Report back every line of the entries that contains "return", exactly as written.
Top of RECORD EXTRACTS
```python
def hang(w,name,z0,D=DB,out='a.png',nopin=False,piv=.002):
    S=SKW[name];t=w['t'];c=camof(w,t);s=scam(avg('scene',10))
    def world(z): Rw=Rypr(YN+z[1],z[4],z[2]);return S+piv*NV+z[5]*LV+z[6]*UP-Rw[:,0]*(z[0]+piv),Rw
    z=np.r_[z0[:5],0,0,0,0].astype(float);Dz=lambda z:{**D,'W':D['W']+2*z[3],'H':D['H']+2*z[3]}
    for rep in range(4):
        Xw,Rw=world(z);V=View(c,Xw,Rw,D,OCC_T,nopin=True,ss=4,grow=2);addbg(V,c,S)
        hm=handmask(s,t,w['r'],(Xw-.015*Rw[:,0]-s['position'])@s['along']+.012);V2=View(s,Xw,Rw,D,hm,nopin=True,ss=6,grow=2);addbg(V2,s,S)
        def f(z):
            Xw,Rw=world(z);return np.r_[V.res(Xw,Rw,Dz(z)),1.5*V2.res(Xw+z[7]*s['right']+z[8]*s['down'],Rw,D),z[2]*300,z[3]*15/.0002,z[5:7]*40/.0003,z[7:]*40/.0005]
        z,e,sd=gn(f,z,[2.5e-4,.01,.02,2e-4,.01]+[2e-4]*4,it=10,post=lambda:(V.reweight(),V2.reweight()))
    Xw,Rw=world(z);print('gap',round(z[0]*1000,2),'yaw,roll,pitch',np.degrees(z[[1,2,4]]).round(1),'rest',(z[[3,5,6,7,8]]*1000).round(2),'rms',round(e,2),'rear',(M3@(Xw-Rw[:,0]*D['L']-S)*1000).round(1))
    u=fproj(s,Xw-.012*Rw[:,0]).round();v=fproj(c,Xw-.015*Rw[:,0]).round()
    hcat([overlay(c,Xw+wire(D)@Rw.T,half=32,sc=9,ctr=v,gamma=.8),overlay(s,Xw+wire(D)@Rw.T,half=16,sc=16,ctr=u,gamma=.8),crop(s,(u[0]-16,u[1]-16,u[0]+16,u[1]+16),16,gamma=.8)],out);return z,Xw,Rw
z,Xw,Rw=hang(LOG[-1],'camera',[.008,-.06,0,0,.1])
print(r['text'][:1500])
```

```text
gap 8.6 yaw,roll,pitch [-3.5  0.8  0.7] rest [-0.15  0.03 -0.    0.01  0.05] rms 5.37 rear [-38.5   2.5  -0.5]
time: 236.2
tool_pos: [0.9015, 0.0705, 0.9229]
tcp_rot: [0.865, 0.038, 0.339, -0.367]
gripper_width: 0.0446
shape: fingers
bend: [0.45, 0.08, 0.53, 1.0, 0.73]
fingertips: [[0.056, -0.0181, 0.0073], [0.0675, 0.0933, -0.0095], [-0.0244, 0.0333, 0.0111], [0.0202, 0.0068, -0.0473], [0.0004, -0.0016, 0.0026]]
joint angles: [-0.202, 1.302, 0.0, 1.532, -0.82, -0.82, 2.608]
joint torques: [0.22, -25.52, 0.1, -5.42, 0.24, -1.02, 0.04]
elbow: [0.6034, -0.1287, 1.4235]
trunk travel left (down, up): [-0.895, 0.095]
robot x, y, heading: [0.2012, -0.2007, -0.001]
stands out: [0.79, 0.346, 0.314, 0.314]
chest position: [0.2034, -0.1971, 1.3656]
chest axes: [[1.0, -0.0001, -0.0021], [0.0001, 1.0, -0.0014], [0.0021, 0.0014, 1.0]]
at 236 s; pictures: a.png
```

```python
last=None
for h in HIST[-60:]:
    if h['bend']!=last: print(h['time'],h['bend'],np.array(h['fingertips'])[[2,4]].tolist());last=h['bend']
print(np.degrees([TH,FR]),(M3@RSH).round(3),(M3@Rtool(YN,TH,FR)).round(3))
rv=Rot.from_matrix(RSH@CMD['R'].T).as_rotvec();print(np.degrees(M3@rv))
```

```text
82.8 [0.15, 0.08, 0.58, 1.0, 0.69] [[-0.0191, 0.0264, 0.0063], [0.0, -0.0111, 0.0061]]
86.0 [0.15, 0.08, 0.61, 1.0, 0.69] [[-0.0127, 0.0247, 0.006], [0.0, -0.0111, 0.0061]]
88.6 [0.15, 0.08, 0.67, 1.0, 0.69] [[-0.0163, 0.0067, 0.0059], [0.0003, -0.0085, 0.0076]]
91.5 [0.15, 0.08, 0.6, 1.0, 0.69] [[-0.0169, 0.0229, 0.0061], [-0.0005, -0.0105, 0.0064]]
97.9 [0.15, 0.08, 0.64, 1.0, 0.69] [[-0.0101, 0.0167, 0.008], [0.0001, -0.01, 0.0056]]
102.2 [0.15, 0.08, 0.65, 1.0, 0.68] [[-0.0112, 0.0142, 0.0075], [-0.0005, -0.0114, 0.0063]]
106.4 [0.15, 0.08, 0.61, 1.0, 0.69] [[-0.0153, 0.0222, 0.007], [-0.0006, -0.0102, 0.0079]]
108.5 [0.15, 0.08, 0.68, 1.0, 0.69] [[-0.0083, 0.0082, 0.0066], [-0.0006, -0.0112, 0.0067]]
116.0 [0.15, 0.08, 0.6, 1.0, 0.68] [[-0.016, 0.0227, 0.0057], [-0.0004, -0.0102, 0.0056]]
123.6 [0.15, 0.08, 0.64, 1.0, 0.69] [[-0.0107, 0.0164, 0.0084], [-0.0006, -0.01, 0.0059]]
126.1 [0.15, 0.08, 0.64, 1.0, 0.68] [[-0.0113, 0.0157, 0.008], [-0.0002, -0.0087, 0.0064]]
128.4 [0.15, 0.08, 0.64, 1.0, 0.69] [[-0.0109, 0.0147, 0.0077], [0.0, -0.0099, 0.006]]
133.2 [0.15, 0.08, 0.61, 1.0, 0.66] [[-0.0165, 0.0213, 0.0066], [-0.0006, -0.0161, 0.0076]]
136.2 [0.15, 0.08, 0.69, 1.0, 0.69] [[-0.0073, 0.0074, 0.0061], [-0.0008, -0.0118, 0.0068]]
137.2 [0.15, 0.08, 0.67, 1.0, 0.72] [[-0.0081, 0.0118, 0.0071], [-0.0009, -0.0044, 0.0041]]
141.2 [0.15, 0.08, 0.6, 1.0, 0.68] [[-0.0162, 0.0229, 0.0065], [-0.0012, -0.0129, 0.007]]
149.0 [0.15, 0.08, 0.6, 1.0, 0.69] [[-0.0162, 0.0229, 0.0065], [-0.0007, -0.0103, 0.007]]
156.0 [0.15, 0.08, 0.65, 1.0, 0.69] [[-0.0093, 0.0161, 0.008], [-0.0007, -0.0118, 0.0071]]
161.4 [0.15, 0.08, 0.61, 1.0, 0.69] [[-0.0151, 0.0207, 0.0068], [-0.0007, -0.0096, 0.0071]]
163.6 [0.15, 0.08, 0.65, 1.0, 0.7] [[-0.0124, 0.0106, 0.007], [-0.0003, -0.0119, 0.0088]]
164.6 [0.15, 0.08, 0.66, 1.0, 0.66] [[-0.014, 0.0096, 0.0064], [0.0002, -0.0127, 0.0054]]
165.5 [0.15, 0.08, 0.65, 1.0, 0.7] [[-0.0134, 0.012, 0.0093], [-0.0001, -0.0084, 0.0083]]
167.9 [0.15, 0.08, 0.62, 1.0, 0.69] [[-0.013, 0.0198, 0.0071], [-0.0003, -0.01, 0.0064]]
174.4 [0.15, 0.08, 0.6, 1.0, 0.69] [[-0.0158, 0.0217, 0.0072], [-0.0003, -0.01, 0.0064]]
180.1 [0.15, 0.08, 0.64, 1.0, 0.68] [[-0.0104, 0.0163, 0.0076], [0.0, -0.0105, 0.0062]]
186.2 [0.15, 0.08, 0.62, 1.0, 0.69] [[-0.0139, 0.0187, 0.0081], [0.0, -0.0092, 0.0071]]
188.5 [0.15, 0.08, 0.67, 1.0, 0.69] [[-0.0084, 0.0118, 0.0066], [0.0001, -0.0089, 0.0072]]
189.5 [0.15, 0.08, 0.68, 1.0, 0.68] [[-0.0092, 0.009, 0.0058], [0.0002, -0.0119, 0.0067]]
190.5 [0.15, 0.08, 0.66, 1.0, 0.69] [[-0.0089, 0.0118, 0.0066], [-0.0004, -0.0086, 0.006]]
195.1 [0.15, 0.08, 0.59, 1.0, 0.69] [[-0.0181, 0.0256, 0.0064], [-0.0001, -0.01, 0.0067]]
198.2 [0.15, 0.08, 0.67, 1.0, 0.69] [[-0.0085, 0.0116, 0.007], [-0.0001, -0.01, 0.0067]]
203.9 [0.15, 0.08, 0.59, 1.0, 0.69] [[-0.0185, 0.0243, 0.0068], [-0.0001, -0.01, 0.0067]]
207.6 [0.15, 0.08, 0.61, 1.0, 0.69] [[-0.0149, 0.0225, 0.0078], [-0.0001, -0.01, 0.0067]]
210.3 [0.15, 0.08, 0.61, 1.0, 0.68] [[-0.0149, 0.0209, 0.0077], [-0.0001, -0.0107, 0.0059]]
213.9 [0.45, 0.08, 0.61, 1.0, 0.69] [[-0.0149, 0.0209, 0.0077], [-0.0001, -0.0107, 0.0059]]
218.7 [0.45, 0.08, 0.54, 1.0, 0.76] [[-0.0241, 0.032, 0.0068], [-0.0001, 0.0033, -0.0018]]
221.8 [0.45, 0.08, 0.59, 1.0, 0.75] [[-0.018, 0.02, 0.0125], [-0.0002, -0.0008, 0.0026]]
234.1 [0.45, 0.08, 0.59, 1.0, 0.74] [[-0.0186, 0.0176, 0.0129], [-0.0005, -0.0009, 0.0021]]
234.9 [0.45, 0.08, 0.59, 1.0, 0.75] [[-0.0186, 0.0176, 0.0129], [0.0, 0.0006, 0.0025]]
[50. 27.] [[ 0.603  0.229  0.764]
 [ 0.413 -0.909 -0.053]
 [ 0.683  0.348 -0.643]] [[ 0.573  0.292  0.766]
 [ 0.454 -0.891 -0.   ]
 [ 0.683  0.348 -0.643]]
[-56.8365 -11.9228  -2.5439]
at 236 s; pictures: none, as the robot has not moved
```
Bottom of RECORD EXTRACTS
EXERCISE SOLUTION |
    def world(z): Rw=Rypr(YN+z[1],z[4],z[2]);return S+piv*NV+z[5]*LV+z[6]*UP-Rw[:,0]*(z[0]+piv),Rw
            Xw,Rw=world(z);return np.r_[V.res(Xw,Rw,Dz(z)),1.5*V2.res(Xw+z[7]*s['right']+z[8]*s['down'],Rw,D),z[2]*300,z[3]*15/.0002,z[5:7]*40/.0003,z[7:]*40/.0005]
    hcat([overlay(c,Xw+wire(D)@Rw.T,half=32,sc=9,ctr=v,gamma=.8),overlay(s,Xw+wire(D)@Rw.T,half=16,sc=16,ctr=u,gamma=.8),crop(s,(u[0]-16,u[1]-16,u[0]+16,u[1]+16),16,gamma=.8)],out);return z,Xw,Rw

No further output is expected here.